How do children come to sibling rivalry? The bottom line is jealousy. Children who envy each other become rivals. They cannot handle the fact that their sibling has something and they do not. It may not be something they need or even like. But jealousy eats away within and pushes a person to grow into a green eyed monster.

Children who view life through an envious lens need their parents help so that they can redefine their very nature. An envious child grows into a spiteful character that spews forth resentment and begrudging remarks.

We often mistakenly feed the jealousy as we attempt to even out our children’s lives. Thinking that we are helping them, we give in to the tantrums. We try to measure out the pieces of cake, buy toys at the same time for each child, and struggle to give each child everything ‘the same’.

What a blunder! There is no life that can ever be ‘the same’. The contest between brothers and sisters only grows uglier.

Overcoming Jealousy

We need to help our children overcome jealousy. Teach him or her that there are no two people in this world exactly the same. We each have our own birthdays, talents, likes and dislikes. And just as we each have our own unique set of fingerprints, so too, are we each born with our own particular mission in life. Our goal as parents is to help each child shine in his own particular way so that he feels fulfilled enough as an individual without casting a malicious eye on his brother’s blessings. It’s not ‘equal’ that I must focus on with my children, instead, its ‘individual’. Why would he need to knock his brother if he felt satisfied and complete with himself?

Being jealous is like eyeing someone else’s gorgeous piece of luggage. Nothing inside fits.

When I was a little girl, I was taught that being jealous is like eyeing someone else’s gorgeous piece of luggage. You lug it home excitedly, open it up, and realize too late that nothing fits. Besides, half the stuff inside isn’t even your taste.

Parents should not help children eye the lives of others. Kids should know that every child in the family is appreciated for his or her specific individuality. We also should not encourage the tantrums and discontent by striving to make each situation equal.

Imagine for a moment a parent’s excitement as she awaits her little girl’s arrival home from school. All day long she is anticipating the moment that her daughter walks through the door and tears open the gift-wrapped box sitting on the counter. It is her youngest child’s birthday and Mom and Dad went all out.

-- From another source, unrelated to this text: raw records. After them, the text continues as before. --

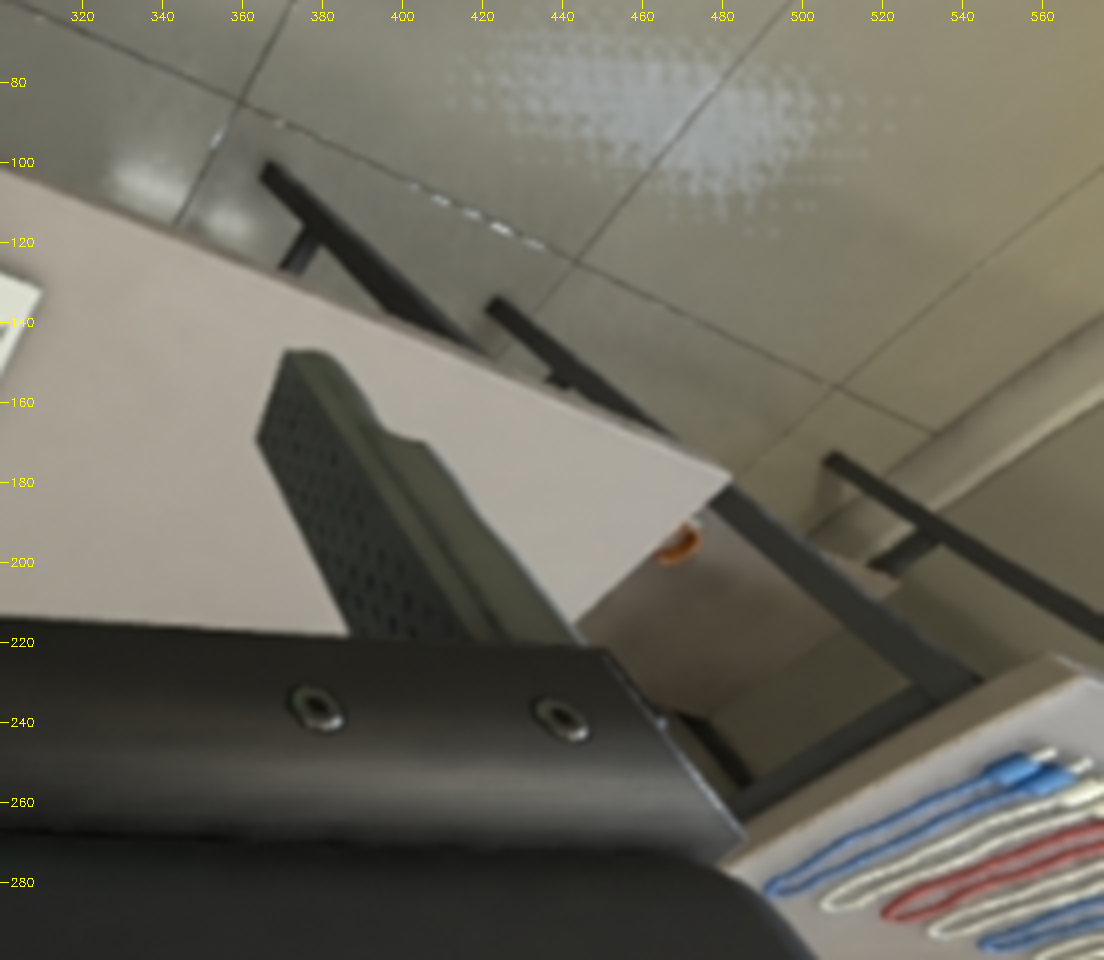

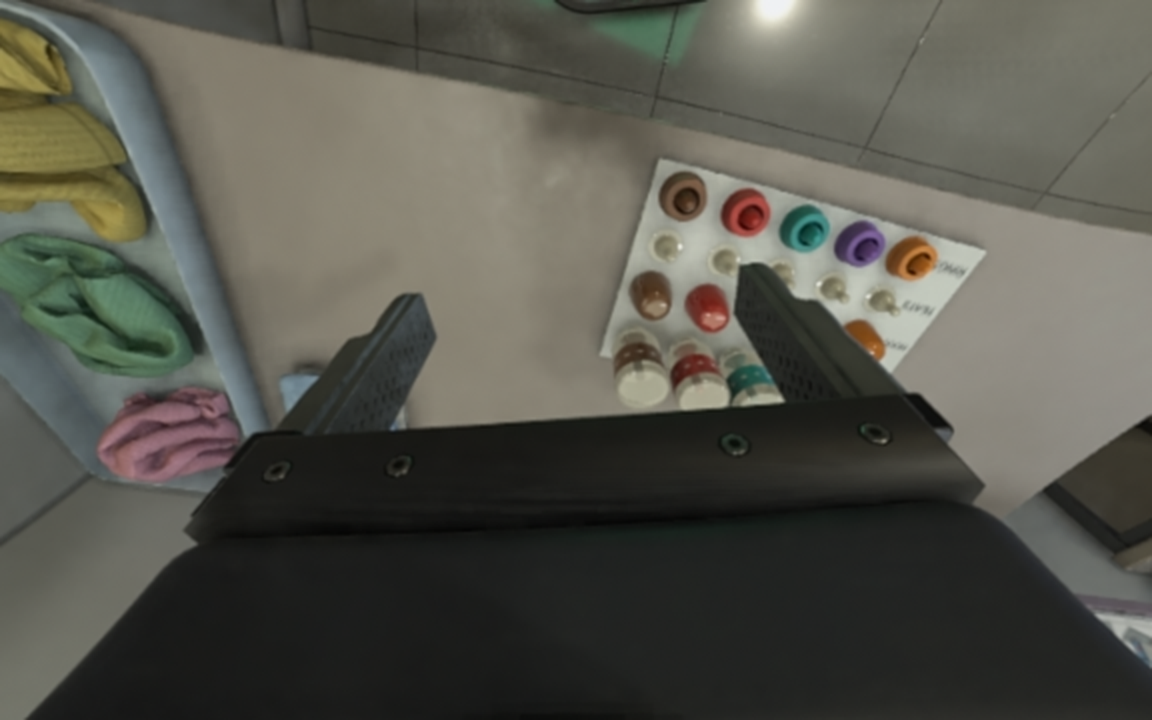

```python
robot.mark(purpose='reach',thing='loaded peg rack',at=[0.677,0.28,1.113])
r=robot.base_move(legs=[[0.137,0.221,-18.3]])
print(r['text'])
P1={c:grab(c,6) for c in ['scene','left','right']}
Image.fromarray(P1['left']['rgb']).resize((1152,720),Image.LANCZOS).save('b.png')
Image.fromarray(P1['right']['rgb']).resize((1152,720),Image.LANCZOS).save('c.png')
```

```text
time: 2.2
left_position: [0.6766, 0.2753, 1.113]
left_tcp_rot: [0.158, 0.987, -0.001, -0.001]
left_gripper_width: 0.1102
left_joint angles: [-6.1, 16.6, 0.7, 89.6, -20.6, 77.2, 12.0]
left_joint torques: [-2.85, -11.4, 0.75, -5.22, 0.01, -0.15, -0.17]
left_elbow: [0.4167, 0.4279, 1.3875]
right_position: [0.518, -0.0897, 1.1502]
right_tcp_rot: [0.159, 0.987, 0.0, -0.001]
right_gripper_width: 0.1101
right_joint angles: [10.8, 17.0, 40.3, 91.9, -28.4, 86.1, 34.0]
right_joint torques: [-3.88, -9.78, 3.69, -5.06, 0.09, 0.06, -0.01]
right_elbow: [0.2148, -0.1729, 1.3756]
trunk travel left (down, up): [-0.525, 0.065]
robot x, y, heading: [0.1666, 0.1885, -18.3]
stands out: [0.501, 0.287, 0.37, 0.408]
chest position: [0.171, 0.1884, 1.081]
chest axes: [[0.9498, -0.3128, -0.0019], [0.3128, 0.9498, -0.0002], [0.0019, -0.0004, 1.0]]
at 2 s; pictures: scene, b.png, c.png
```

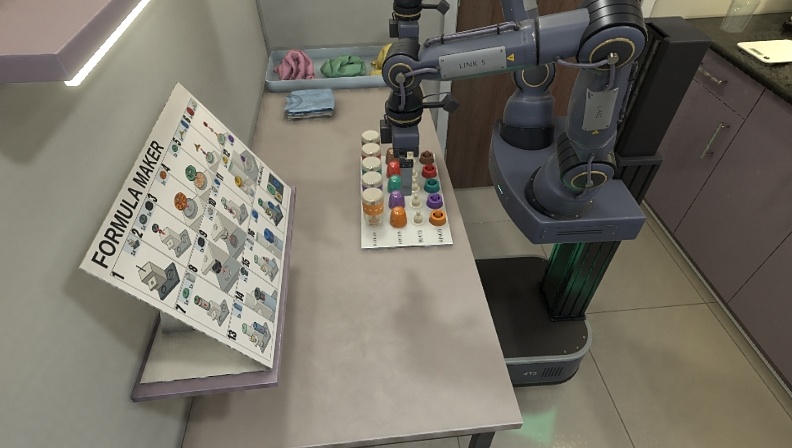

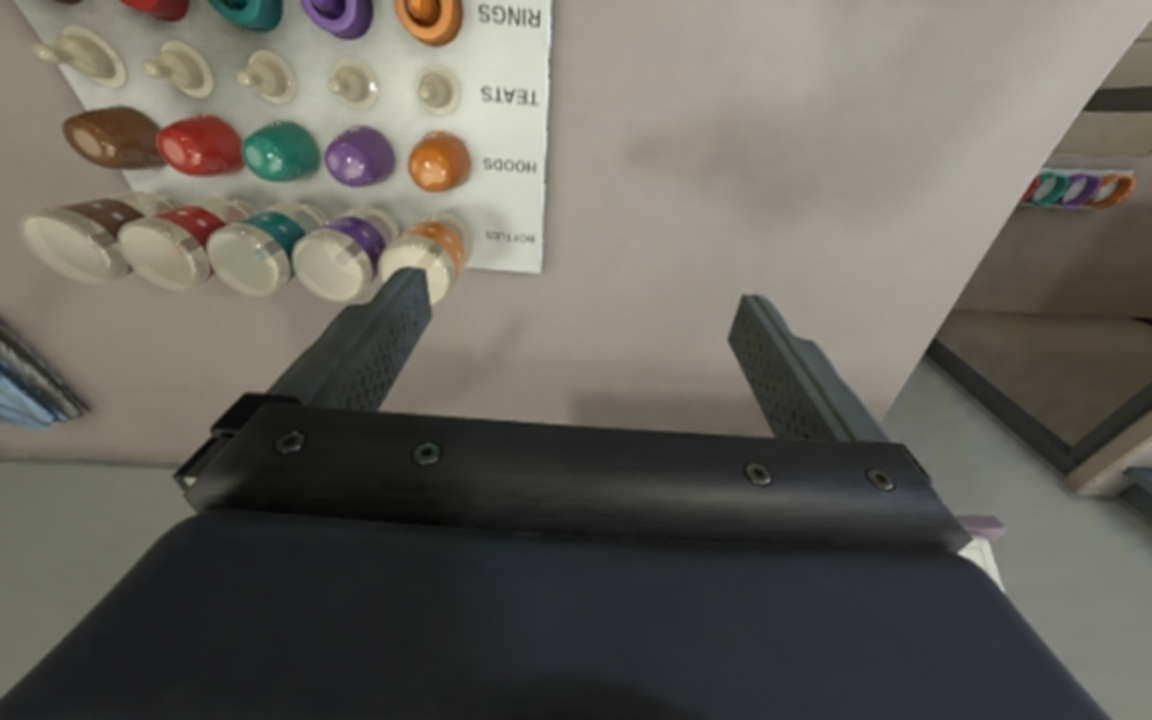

Sitting inside the box is a brand new American Girl Doll with her favorite outfits and accessories.

As the younger daughter opens the box, her older sister erupts.

“How could you?” she asks. “I’m older. I should be the first one to get this doll!”

She throws herself on the floor and cries her heart out.

If you are the parent watching this scene, what would you do? Would you feel as if you’ve somehow failed? Would you tell your crying daughter that you’re so sorry that she’s feeling sad and we can order a doll online?

Buying the same toy or feeling guilty is not the solution. We are only feeding our child’s jealousy. 

When children are younger it is easy to fall into the trap of thinking that buying the same toy will just solve everything. And it is even easier to feel awful and blame ourselves when our children are unhappy.

But that’s not true. Buying the same toy or feeling guilty is not the solution. We are only feeding our child’s jealousy.  Instead of buying more toys, provide your child with a lesson for life.

Bend down and take your child’s hands in yours. Look into her eyes and simply say, “I know this is hard. You feel disappointed. You wanted this doll first, but now it’s your sister’s turn. Your turn will come. I know that you will take a deep breath and be happy for your sister just like I know you would want her to be happy for you when it’s your special turn. And if you ask nicely, you may even get a chance to play with the doll. ”

We cannot give in to jealous tantrums nor should we attempt to justify ourselves as fair parents to our children. What we can do is reassure our children of our forever love and that we will always try to be there for them and hear their voices.

Indulging their jealous eyes will only make it more difficult for them to overcome their envious nature.  And part of being a mensch in this world is being able to look at others without malice.